Members of the cycling community, including his longtime broadcasting partner, were blindsided by the news of Sherwen’s sudden death.

“I went to bed in Africa with a heavy heart last night feeling sadness like never before,” Liggett wrote on Twitter. “My team mate for 33 years was no longer with me. Your hundreds of messages showed how well @PaulSherwen was loved.”

I went to bed in Africa with a heavy heart last night feeling sadness like never before. My team mate for 33 years was no longer with me. Your hundreds of messages showed how well @PaulSherwen was loved. Let’s think of Katherine and his children with love just now.

— Phil Liggett (@PhilLiggett) December 3, 2018

British Cycling also noted the loss of the former national champion in a tweet, calling him “a great voice of our sport.”

We were truly saddened by the news of the passing of @PaulSherwen. A former national champion and a great voice of our sport, our thoughts are with his family and friends at this time.

— British Cycling (@BritishCycling) December 2, 2018

Lance Armstrong, who won the Tour seven times before being stripped of his championships amid a major doping scandal, wrote about meeting Sherwen in 1992, when he worked as a press officer for Team Motorola. “He was always a class act and a great friend,” Armstrong said.
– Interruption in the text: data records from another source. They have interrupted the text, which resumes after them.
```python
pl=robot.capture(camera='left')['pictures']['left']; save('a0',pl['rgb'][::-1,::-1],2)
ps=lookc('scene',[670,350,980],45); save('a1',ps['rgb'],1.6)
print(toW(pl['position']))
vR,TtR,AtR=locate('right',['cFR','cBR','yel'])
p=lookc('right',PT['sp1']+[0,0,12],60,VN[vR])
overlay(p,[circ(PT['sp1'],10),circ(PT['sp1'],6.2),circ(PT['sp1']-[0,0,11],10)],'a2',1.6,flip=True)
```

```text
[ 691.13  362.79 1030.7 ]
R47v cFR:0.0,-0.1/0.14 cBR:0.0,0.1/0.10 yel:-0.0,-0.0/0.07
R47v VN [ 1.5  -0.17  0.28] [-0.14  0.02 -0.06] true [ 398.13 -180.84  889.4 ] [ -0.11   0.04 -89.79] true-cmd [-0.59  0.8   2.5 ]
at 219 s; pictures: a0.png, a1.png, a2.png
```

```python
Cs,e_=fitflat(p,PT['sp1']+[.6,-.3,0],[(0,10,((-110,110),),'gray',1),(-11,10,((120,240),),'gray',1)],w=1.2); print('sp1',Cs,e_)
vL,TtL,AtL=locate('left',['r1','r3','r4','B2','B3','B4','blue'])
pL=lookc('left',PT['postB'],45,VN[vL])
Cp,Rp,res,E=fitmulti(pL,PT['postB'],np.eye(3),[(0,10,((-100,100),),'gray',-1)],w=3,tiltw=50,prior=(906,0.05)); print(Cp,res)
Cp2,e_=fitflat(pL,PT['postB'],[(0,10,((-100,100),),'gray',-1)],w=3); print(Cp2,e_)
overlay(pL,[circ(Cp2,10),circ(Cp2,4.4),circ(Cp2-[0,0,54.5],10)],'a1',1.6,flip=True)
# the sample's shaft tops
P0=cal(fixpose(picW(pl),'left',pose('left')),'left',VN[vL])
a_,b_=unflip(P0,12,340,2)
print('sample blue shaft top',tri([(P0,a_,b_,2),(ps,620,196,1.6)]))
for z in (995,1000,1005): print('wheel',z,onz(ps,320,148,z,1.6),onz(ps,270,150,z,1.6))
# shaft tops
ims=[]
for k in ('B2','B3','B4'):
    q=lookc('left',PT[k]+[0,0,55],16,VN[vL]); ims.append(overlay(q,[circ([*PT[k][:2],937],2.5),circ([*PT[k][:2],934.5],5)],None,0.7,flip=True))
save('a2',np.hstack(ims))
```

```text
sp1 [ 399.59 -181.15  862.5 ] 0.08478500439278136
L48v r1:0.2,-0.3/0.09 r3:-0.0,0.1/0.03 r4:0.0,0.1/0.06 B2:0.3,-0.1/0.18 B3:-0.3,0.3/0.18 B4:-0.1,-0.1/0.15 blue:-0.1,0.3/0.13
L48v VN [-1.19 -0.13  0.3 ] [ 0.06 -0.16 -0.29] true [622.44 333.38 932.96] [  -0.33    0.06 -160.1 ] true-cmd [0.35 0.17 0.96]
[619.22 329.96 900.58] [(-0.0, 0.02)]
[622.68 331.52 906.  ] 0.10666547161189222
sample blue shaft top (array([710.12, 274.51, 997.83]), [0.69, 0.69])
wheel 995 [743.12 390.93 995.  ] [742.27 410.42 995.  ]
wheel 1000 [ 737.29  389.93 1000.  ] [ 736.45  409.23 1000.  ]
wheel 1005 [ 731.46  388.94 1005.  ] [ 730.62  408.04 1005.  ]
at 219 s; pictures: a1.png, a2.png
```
Completely shocked and saddened to hear of Paul Sherwen’s passing. Met Paul in 1992 when he worked as our press officer for Team Motorola. He was always a class act and a great friend. My deepest condolences go out to his family. RIP Climber.

— Lance Armstrong (@lancearmstrong) December 2, 2018

“The soundtrack to our July and our sport has been silenced,” Australia’s Cycling Central wrote on Twitter. “We are too gutted for words right now.”

The soundtrack to our July and our sport has been silenced. Paul Sherwen died overnight at his home in Uganda. We are too gutted for words right now, but we tried somehttps://t.co/5x0jQZRBqY pic.twitter.com/fSjX0xdarm

— CyclingCentral (@CyclingCentral) December 2, 2018

Cycling commentator and former professional Paul Sherwen has died at age 62. I don’t know specifics, other than he was in Uganda, where he lived and had stake in mining businesses. An extremely warm guy and a true gentleman from the first time I met him to the last time I saw him pic.twitter.com/P05yiang3H

— Neal Rogers (@nealrogers) December 2, 2018

Sherwen was born in Lancashire in the U.K. and raised in Uganda since age 7, NBC Sports reported. “He helped create Paul’s Peloton, which brought bicycles to Africa, and advocated for African wildlife as a chairman of the Ugandan Conservation Foundation and supporter of the Helping Rhinos initiative.”

The cause of Sherwen’s death is not yet known.